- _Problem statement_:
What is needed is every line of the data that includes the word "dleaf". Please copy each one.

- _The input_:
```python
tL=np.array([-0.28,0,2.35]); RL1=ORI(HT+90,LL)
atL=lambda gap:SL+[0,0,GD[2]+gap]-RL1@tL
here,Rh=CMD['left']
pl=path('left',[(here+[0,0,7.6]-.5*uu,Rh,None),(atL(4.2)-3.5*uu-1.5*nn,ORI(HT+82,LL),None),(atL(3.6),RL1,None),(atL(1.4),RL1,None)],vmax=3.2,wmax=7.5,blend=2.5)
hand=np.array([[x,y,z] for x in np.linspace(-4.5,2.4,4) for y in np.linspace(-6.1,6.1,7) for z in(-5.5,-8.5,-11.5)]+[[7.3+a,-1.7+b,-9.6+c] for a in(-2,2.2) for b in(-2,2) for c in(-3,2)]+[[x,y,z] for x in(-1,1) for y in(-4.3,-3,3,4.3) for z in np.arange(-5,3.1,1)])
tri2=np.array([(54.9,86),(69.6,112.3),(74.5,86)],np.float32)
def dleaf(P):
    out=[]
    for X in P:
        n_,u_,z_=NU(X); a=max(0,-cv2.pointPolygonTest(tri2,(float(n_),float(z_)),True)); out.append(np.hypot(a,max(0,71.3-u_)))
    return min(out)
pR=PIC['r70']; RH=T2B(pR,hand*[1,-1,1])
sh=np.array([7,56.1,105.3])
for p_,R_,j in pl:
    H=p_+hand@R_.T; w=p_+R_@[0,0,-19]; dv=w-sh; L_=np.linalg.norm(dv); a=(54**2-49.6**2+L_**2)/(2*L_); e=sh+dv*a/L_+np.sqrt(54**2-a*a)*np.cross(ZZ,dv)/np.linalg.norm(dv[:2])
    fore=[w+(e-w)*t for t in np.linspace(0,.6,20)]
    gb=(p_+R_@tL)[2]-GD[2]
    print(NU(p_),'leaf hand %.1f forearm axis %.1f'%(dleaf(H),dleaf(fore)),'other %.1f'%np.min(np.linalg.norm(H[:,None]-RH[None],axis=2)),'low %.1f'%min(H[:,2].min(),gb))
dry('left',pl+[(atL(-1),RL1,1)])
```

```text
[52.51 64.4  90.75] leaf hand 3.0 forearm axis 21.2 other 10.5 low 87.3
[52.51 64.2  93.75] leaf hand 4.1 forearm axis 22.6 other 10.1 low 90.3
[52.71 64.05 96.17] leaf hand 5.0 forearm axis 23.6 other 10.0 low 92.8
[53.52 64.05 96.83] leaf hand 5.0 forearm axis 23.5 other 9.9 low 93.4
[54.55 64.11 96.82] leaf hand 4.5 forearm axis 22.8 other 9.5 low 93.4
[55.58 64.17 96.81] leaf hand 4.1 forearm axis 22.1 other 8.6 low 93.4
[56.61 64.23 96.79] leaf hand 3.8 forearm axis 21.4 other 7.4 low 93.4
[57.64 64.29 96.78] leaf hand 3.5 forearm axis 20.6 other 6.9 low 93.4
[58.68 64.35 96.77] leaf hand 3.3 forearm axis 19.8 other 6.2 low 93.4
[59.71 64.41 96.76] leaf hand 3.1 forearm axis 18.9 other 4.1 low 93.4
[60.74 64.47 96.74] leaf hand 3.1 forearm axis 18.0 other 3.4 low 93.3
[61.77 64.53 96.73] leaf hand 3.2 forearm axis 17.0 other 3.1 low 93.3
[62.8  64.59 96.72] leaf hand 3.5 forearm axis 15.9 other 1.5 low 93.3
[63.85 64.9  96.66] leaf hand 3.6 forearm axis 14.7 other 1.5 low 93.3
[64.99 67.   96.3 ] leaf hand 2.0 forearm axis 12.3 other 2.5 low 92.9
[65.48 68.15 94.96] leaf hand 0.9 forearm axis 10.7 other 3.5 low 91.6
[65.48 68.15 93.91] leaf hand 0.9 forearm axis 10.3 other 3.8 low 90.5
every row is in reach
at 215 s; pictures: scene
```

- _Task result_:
def dleaf(P):
    print(NU(p_),'leaf hand %.1f forearm axis %.1f'%(dleaf(H),dleaf(fore)),'other %.1f'%np.min(np.linalg.norm(H[:,None]-RH[None],axis=2)),'low %.1f'%min(H[:,2].min(),gb))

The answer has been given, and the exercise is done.